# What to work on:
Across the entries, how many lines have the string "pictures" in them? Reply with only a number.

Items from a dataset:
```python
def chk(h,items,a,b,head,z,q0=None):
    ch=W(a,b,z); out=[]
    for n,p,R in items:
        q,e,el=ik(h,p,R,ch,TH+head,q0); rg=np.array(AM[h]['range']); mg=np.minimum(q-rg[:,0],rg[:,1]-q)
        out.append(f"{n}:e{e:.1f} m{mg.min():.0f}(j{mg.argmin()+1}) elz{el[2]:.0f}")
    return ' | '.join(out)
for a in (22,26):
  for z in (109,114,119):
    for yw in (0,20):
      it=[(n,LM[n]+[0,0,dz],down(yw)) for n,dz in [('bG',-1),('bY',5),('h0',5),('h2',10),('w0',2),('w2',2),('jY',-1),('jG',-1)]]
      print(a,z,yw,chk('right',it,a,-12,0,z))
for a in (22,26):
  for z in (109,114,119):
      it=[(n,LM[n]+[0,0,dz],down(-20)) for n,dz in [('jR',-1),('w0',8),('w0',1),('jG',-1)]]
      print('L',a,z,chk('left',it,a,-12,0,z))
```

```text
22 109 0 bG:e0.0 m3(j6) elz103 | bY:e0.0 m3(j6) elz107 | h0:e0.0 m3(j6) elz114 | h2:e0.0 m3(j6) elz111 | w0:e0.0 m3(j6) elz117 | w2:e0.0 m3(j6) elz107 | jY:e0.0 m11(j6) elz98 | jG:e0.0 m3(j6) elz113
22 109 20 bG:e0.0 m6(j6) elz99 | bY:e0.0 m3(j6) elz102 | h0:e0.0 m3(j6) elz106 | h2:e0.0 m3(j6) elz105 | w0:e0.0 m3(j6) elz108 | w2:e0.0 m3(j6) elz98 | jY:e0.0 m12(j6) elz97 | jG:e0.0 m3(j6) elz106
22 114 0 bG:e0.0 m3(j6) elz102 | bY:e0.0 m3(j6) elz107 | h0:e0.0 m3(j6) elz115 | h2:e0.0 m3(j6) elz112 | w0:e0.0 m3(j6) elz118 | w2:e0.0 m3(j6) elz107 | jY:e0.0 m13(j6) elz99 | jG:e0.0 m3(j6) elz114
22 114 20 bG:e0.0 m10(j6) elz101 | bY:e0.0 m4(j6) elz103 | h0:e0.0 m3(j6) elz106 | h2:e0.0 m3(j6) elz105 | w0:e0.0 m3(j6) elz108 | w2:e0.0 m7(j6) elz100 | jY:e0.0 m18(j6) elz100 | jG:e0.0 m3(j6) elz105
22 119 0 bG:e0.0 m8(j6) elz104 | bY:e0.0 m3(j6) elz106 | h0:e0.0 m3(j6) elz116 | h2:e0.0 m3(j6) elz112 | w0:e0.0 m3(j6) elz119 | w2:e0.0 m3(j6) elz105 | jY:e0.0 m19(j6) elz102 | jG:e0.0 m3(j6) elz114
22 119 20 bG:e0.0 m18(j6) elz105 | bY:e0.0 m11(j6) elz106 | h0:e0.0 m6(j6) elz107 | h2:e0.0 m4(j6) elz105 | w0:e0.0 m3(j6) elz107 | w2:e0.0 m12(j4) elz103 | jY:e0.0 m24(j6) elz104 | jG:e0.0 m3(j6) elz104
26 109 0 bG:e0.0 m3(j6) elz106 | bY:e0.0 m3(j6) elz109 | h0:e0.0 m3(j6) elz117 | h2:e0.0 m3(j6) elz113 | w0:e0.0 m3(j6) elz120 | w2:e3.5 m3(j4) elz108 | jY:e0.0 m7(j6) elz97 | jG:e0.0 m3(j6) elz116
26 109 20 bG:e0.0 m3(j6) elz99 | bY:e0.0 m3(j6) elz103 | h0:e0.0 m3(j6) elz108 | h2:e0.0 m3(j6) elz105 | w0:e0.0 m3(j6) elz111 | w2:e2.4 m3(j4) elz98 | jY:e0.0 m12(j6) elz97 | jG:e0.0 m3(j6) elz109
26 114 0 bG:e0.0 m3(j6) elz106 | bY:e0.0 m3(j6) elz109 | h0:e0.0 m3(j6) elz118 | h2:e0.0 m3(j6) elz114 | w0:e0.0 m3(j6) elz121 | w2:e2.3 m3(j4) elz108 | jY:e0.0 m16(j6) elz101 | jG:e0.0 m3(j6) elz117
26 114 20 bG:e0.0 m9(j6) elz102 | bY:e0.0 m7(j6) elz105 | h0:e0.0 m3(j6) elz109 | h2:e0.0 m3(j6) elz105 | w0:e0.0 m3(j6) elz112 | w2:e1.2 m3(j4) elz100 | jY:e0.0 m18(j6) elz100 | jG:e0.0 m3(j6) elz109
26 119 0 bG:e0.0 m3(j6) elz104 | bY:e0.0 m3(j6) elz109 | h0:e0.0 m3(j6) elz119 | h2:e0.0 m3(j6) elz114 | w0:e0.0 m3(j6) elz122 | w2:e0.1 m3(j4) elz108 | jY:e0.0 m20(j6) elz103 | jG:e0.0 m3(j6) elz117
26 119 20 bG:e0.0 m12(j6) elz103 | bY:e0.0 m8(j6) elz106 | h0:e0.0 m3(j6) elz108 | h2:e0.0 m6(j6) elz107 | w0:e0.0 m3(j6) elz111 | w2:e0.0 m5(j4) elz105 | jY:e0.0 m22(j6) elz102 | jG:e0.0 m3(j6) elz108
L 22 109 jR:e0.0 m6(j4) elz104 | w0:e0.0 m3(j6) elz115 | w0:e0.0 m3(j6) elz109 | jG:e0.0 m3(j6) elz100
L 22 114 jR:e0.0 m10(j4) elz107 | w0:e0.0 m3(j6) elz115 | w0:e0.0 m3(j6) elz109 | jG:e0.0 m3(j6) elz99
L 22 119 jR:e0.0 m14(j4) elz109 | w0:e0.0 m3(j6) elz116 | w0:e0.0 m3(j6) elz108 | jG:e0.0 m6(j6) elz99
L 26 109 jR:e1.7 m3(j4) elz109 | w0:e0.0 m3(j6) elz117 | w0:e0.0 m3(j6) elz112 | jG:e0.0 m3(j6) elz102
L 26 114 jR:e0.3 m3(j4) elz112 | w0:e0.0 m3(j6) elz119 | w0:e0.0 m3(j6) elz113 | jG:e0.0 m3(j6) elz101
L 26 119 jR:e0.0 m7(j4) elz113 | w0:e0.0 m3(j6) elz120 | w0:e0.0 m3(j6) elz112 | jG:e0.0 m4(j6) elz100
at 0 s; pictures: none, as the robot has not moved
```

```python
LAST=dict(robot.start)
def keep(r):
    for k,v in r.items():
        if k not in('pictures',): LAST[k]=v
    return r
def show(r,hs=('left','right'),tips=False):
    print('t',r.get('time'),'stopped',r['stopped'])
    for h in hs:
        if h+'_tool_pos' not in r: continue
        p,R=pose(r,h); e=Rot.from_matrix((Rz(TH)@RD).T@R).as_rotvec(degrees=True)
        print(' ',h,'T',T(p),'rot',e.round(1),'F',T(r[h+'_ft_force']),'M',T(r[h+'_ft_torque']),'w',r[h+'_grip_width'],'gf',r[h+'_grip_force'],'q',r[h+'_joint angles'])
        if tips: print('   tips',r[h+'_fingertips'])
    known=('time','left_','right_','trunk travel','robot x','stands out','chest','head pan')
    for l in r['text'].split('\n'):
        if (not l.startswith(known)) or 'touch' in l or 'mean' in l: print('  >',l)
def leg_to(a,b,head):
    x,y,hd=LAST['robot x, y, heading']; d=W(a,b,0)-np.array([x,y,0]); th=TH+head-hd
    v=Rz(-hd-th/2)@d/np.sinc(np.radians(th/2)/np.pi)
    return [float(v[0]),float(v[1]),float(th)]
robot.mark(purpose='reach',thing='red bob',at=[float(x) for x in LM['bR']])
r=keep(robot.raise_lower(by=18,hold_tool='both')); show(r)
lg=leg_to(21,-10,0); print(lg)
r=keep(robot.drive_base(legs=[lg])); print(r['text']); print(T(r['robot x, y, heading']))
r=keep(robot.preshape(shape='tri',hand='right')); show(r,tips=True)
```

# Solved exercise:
2